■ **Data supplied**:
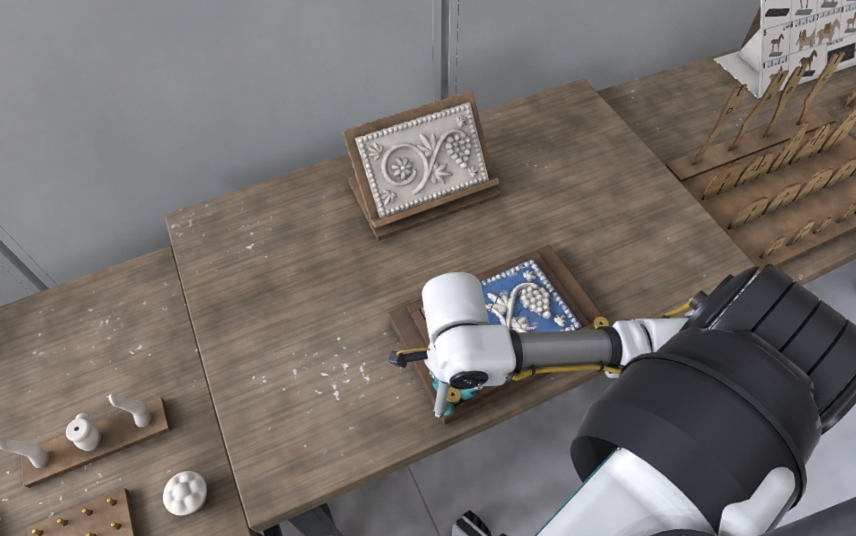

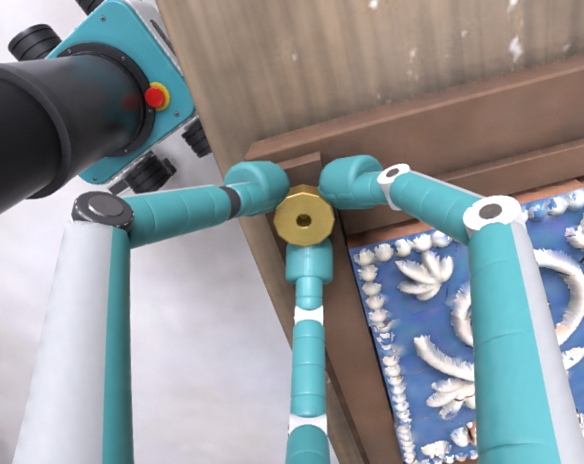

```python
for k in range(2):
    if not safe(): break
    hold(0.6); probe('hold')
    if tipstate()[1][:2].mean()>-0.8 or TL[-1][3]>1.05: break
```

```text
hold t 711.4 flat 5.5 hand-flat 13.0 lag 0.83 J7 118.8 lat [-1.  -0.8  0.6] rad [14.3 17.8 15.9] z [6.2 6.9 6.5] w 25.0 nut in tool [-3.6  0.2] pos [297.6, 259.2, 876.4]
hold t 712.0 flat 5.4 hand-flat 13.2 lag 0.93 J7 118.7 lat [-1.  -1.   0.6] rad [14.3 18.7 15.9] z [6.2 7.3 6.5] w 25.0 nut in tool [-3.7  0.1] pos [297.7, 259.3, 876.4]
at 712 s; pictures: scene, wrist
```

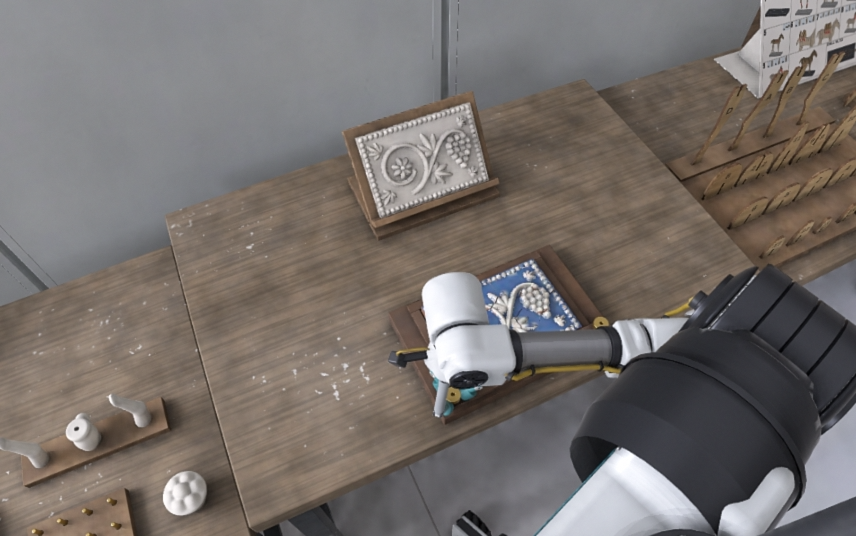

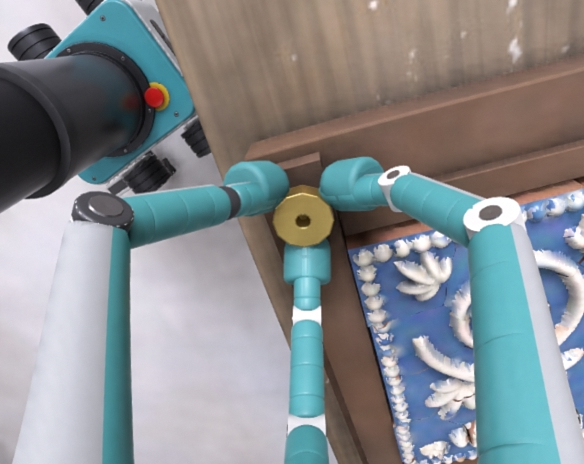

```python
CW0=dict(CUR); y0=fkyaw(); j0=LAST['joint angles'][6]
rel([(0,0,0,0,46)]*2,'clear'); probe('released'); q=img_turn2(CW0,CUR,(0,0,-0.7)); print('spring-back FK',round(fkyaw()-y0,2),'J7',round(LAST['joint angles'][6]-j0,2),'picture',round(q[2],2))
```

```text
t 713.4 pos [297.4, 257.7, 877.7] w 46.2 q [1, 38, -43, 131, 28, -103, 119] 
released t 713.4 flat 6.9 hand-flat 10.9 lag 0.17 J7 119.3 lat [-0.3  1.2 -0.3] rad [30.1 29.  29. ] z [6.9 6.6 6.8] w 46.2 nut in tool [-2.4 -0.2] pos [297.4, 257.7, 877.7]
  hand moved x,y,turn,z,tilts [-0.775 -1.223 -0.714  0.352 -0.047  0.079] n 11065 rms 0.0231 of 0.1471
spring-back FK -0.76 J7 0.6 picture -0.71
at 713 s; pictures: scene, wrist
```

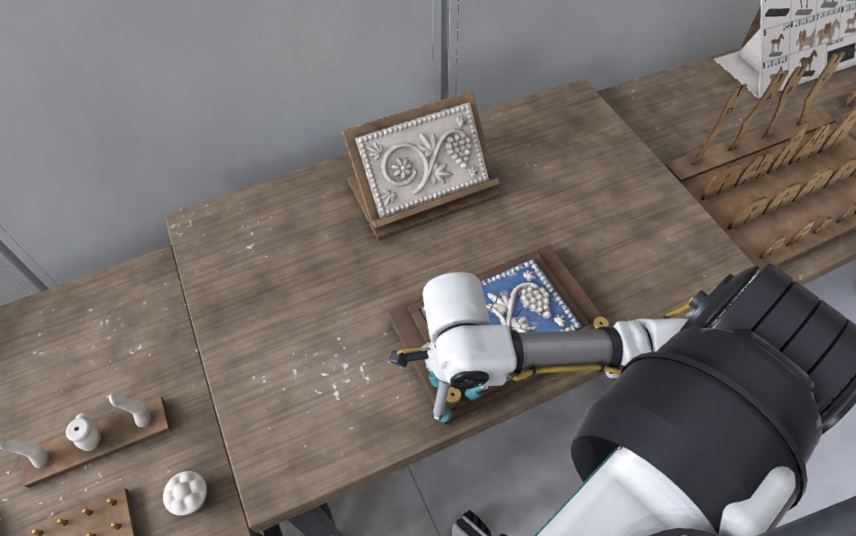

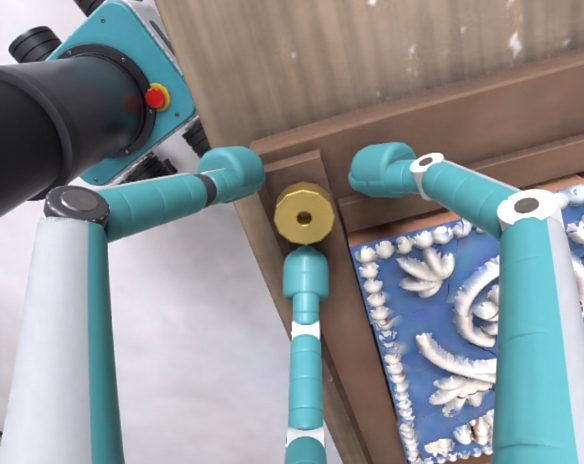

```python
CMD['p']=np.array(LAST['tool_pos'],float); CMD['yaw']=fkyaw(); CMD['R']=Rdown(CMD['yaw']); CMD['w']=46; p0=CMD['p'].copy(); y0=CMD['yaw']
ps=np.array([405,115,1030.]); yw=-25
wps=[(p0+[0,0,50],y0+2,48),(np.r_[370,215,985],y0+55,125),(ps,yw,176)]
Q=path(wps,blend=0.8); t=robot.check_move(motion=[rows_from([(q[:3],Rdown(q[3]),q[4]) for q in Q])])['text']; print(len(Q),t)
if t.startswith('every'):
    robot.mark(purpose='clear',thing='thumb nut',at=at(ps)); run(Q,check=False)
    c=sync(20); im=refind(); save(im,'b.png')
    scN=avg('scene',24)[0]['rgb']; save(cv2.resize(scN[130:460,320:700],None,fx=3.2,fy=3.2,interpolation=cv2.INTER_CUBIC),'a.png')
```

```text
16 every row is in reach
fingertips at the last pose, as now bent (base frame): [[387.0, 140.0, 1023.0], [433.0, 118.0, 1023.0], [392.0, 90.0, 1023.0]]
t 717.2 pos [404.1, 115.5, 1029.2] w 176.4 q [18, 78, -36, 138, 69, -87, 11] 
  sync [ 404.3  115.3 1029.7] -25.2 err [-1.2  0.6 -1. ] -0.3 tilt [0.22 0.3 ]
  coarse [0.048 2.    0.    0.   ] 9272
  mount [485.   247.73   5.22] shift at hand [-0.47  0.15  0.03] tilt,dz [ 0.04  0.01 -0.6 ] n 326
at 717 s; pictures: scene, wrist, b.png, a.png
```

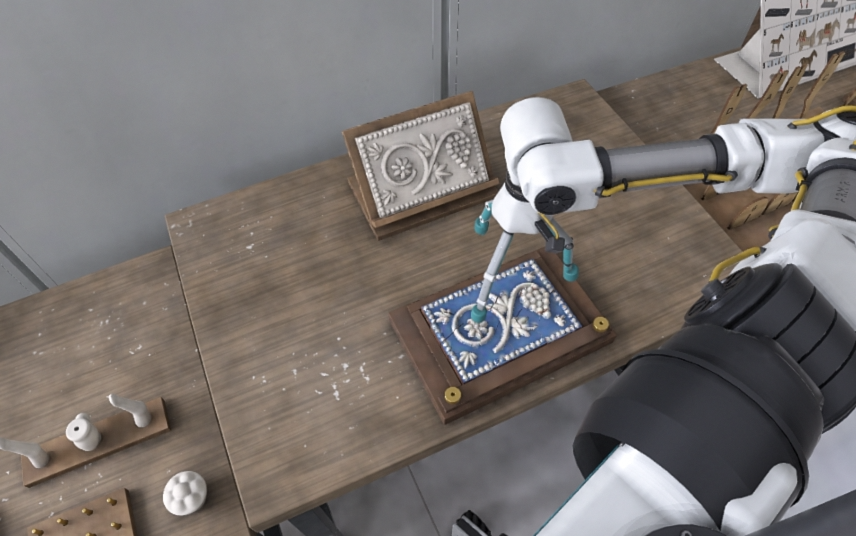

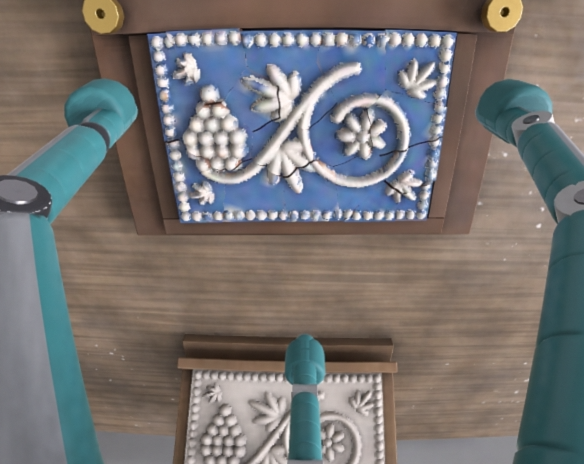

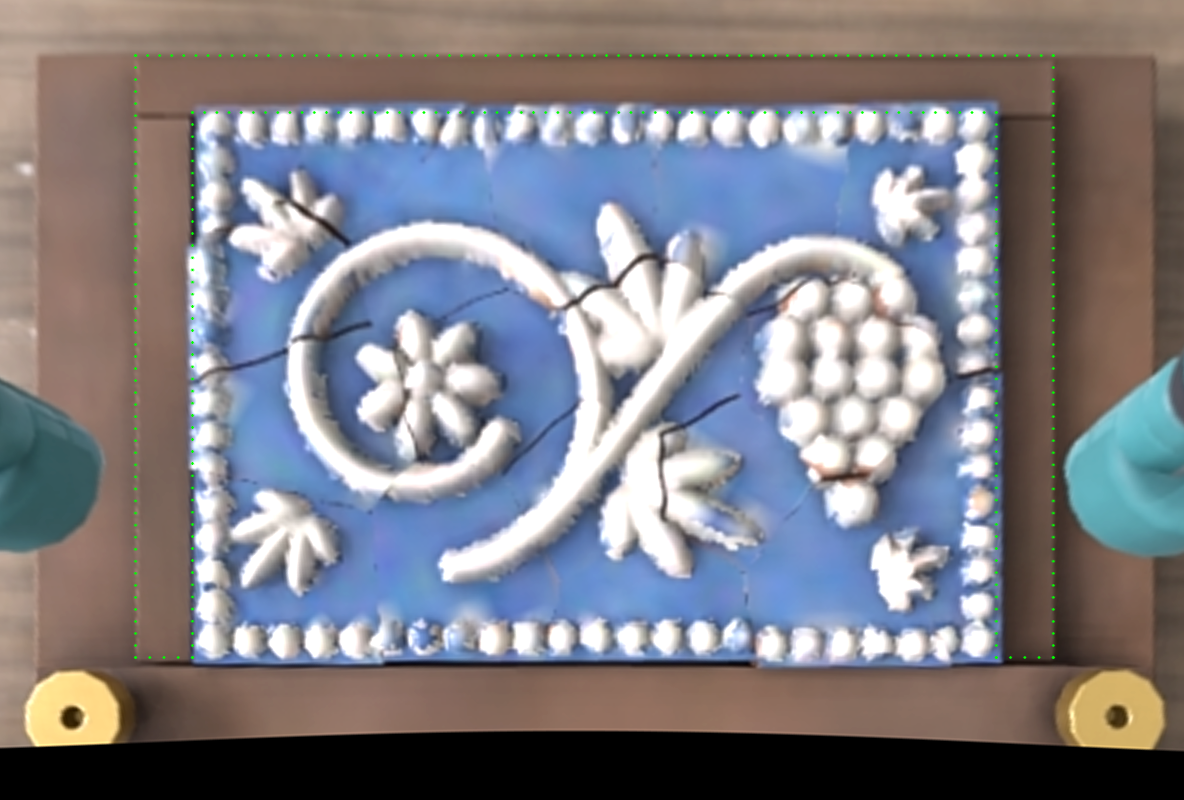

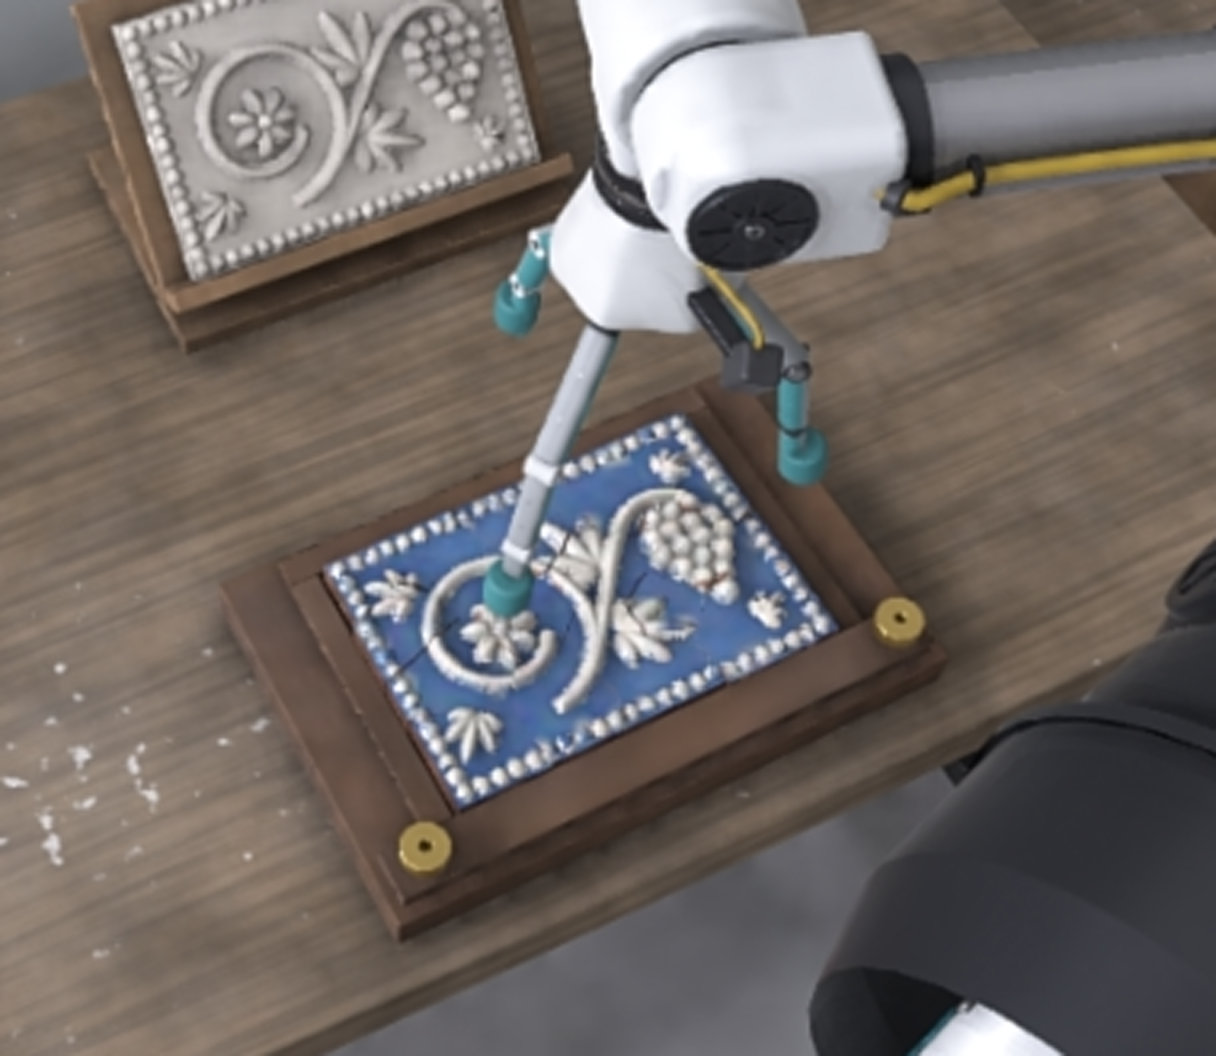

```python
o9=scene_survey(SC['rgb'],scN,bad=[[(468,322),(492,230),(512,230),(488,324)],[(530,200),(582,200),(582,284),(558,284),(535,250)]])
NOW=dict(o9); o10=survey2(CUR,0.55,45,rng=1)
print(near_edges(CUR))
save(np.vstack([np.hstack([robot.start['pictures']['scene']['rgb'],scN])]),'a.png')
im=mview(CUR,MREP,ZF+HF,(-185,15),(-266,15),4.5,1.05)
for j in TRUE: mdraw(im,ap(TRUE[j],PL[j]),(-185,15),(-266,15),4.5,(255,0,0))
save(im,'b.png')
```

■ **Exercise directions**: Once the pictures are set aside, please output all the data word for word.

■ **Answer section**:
```python
for k in range(2):
    if not safe(): break
    hold(0.6); probe('hold')
    if tipstate()[1][:2].mean()>-0.8 or TL[-1][3]>1.05: break
```

```text
hold t 711.4 flat 5.5 hand-flat 13.0 lag 0.83 J7 118.8 lat [-1.  -0.8  0.6] rad [14.3 17.8 15.9] z [6.2 6.9 6.5] w 25.0 nut in tool [-3.6  0.2] pos [297.6, 259.2, 876.4]
hold t 712.0 flat 5.4 hand-flat 13.2 lag 0.93 J7 118.7 lat [-1.  -1.   0.6] rad [14.3 18.7 15.9] z [6.2 7.3 6.5] w 25.0 nut in tool [-3.7  0.1] pos [297.7, 259.3, 876.4]
at 712 s; pictures: scene, wrist
```



```python
CW0=dict(CUR); y0=fkyaw(); j0=LAST['joint angles'][6]
rel([(0,0,0,0,46)]*2,'clear'); probe('released'); q=img_turn2(CW0,CUR,(0,0,-0.7)); print('spring-back FK',round(fkyaw()-y0,2),'J7',round(LAST['joint angles'][6]-j0,2),'picture',round(q[2],2))
```

```text
t 713.4 pos [297.4, 257.7, 877.7] w 46.2 q [1, 38, -43, 131, 28, -103, 119] 
released t 713.4 flat 6.9 hand-flat 10.9 lag 0.17 J7 119.3 lat [-0.3  1.2 -0.3] rad [30.1 29.  29. ] z [6.9 6.6 6.8] w 46.2 nut in tool [-2.4 -0.2] pos [297.4, 257.7, 877.7]
  hand moved x,y,turn,z,tilts [-0.775 -1.223 -0.714  0.352 -0.047  0.079] n 11065 rms 0.0231 of 0.1471
spring-back FK -0.76 J7 0.6 picture -0.71
at 713 s; pictures: scene, wrist
```



```python
CMD['p']=np.array(LAST['tool_pos'],float); CMD['yaw']=fkyaw(); CMD['R']=Rdown(CMD['yaw']); CMD['w']=46; p0=CMD['p'].copy(); y0=CMD['yaw']
ps=np.array([405,115,1030.]); yw=-25
wps=[(p0+[0,0,50],y0+2,48),(np.r_[370,215,985],y0+55,125),(ps,yw,176)]
Q=path(wps,blend=0.8); t=robot.check_move(motion=[rows_from([(q[:3],Rdown(q[3]),q[4]) for q in Q])])['text']; print(len(Q),t)
if t.startswith('every'):
    robot.mark(purpose='clear',thing='thumb nut',at=at(ps)); run(Q,check=False)
    c=sync(20); im=refind(); save(im,'b.png')
    scN=avg('scene',24)[0]['rgb']; save(cv2.resize(scN[130:460,320:700],None,fx=3.2,fy=3.2,interpolation=cv2.INTER_CUBIC),'a.png')
```

```text
16 every row is in reach
fingertips at the last pose, as now bent (base frame): [[387.0, 140.0, 1023.0], [433.0, 118.0, 1023.0], [392.0, 90.0, 1023.0]]
t 717.2 pos [404.1, 115.5, 1029.2] w 176.4 q [18, 78, -36, 138, 69, -87, 11] 
  sync [ 404.3  115.3 1029.7] -25.2 err [-1.2  0.6 -1. ] -0.3 tilt [0.22 0.3 ]
  coarse [0.048 2.    0.    0.   ] 9272
  mount [485.   247.73   5.22] shift at hand [-0.47  0.15  0.03] tilt,dz [ 0.04  0.01 -0.6 ] n 326
at 717 s; pictures: scene, wrist, b.png, a.png
```





```python
o9=scene_survey(SC['rgb'],scN,bad=[[(468,322),(492,230),(512,230),(488,324)],[(530,200),(582,200),(582,284),(558,284),(535,250)]])
NOW=dict(o9); o10=survey2(CUR,0.55,45,rng=1)
print(near_edges(CUR))
save(np.vstack([np.hstack([robot.start['pictures']['scene']['rgb'],scN])]),'a.png')
im=mview(CUR,MREP,ZF+HF,(-185,15),(-266,15),4.5,1.05)
for j in TRUE: mdraw(im,ap(TRUE[j],PL[j]),(-185,15),(-266,15),4.5,(255,0,0))
save(im,'b.png')
```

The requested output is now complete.